The family is the central nucleus of any society and a center of maintaining mental health, with a vital role in shaping children's personalities (1). One of the family phenomena that has been considered by researchers, sociologists, and psychologists today is domestic violence or the so-called violence of men against women in the family (2). Domestic violence is defined as violent behavior or intentional control by a person in close contact with the victim. Controlling behavior may include physical harassment, rape, emotional harassment, financial control, and social isolation of the victim, which occur in any society with any racial, social, economic, educational, or religious background (3).
Domestic violence during pregnancy is a serious problem usually hidden and undetected (4, 5). Violence during pregnancy with direct and indirect mechanisms affects the health of the mother and fetus. It leads to adverse pregnancy consequences, including increased risk of premature delivery, low-birth-weight, abortion, stillbirth, premature placental abruption, prenatal bleeding, low Apgar score, low birth weight (LBW) during pregnancy, high blood pressure, and depression during pregnancy and after childbirth (4, 6). Pregnancy can affect the prevalence of domestic violence during this period for various reasons such as decreased sexual relations, misconceptions, and unnatural feelings about pregnancy (7).

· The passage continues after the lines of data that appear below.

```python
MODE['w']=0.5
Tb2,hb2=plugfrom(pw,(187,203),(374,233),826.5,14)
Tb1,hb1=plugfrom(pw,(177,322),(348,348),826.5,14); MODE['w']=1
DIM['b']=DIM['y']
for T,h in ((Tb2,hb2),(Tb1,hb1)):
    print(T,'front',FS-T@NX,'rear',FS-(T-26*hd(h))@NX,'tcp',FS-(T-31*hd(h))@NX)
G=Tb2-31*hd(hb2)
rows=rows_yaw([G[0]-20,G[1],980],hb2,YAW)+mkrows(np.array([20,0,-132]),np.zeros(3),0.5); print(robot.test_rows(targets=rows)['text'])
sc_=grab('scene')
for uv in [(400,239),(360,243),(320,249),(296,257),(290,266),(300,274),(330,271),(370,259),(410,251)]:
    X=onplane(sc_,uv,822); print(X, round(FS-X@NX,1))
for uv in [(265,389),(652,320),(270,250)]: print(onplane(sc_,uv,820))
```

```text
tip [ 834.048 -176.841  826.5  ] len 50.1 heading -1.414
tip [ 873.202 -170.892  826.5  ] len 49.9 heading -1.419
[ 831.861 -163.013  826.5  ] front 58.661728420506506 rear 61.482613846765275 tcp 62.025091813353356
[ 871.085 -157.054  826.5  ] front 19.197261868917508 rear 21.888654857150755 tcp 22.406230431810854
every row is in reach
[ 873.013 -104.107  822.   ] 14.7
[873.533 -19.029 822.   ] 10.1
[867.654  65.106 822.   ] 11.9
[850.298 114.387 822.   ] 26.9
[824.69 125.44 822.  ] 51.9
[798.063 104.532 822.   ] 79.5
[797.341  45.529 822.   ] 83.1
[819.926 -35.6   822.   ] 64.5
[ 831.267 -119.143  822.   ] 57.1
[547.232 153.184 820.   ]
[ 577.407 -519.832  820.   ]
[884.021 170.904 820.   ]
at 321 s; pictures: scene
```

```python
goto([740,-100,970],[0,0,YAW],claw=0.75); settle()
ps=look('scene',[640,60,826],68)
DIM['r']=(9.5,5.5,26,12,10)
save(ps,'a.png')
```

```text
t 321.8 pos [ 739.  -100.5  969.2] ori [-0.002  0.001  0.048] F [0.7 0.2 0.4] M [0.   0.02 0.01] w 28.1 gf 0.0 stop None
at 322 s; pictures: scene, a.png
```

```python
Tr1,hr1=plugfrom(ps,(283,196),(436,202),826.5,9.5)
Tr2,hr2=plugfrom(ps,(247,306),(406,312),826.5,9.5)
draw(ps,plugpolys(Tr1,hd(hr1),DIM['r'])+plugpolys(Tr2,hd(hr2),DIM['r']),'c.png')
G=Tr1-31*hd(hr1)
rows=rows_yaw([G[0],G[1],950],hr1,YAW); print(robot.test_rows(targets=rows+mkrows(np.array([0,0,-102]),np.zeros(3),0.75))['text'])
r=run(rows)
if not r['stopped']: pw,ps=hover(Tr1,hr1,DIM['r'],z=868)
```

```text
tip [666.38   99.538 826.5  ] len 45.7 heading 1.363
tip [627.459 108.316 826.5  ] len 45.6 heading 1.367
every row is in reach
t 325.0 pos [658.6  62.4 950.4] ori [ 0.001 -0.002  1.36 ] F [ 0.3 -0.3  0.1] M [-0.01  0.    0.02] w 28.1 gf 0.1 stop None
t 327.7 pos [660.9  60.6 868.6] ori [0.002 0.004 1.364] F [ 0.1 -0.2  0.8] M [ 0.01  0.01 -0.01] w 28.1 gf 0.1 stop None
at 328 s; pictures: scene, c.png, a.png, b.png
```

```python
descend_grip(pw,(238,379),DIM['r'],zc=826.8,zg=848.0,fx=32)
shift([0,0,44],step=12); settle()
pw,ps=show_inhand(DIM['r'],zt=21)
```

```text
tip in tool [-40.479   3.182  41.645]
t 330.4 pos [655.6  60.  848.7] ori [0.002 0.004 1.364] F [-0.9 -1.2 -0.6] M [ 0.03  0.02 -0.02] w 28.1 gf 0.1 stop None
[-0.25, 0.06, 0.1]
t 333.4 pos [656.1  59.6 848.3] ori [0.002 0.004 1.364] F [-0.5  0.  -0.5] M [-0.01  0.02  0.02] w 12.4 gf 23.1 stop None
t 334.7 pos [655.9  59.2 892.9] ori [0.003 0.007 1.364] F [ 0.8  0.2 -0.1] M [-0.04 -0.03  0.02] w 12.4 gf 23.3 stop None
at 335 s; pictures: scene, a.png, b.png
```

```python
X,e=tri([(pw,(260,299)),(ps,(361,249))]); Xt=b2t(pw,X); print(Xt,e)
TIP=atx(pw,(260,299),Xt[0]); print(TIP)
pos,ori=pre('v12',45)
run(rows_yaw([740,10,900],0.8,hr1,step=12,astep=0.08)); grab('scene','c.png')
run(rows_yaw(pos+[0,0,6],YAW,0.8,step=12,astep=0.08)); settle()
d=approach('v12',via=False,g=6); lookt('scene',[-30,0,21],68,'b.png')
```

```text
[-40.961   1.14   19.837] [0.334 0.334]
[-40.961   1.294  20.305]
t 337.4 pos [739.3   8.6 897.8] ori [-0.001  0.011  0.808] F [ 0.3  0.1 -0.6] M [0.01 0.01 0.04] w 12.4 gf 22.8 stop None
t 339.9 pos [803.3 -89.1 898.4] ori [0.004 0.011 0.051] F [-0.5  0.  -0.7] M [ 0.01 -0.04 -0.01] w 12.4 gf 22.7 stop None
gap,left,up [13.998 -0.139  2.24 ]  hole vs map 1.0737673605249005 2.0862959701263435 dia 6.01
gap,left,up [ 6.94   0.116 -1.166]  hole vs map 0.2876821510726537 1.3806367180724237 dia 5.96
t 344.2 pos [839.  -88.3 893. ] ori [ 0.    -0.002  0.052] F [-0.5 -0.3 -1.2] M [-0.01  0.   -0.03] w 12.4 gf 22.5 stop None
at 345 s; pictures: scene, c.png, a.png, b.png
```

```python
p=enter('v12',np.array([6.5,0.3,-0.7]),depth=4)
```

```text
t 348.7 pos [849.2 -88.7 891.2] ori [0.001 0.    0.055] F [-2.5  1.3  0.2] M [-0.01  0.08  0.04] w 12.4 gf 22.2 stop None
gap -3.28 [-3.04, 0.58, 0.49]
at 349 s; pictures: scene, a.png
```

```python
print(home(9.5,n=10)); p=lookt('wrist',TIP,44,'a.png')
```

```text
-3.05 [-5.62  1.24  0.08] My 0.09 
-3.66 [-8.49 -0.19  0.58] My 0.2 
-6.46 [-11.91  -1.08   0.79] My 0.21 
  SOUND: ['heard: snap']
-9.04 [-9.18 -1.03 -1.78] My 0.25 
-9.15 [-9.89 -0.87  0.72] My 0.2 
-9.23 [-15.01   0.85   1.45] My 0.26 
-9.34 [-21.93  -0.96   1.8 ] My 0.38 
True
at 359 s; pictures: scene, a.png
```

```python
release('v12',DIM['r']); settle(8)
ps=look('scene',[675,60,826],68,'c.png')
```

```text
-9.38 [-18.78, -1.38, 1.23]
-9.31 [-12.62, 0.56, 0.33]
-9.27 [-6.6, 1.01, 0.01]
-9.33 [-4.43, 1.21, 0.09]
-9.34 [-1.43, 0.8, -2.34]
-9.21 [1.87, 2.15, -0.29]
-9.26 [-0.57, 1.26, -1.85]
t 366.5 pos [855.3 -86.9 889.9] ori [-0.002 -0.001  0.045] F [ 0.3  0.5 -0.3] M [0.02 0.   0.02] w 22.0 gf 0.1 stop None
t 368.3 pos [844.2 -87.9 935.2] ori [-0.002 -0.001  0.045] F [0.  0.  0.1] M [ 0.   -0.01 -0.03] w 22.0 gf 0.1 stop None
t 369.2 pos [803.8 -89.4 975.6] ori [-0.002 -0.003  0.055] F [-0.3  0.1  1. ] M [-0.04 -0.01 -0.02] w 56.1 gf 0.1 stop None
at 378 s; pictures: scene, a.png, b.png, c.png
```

In the United States, 152,000 to 324,000 pregnant women report physical and psychological violence annually (8). Studies from India show that 26.9% of pregnant women are physically abused, 29% are psychologically abused, and 6.2% are sexually abused; 47% are abused by their husbands, and 31% by other family members (9). In a study by Moazen et al., more than half of the women had experienced domestic violence at least once in their lifetime (10). Also, Sheikhbardsiri et al. reported that the most common types of violence against women were psychological/verbal (58%), physical (29.25%), and sexual violence (10%) (11).
In Sistan and Baluchestan province and Chabahar city, according to the traditional culture and belief in male ownership of women, low level of literacy, early marriage, polygamy, early and consanguineous marriages, and the taboo of separation and divorce, violence against women is far more widespread and common than can be assumed; so violence by men against spouses or fathers and brothers against daughters and sisters is sometimes considered desirable and necessary (12).
This study was conducted to determine the severity and frequency of domestic violence among pregnant women in Chabahar.
3.1. Study Design and Sampling
This cross-sectional study was conducted among pregnant women referred to the comprehensive health service centers in Chabahar, Iran, in 2020. The inclusion criteria included Iranian pregnant women with good mental health (with no medical history). They were excluded from the study if they were addicted or smokers or were unwilling to continue cooperation.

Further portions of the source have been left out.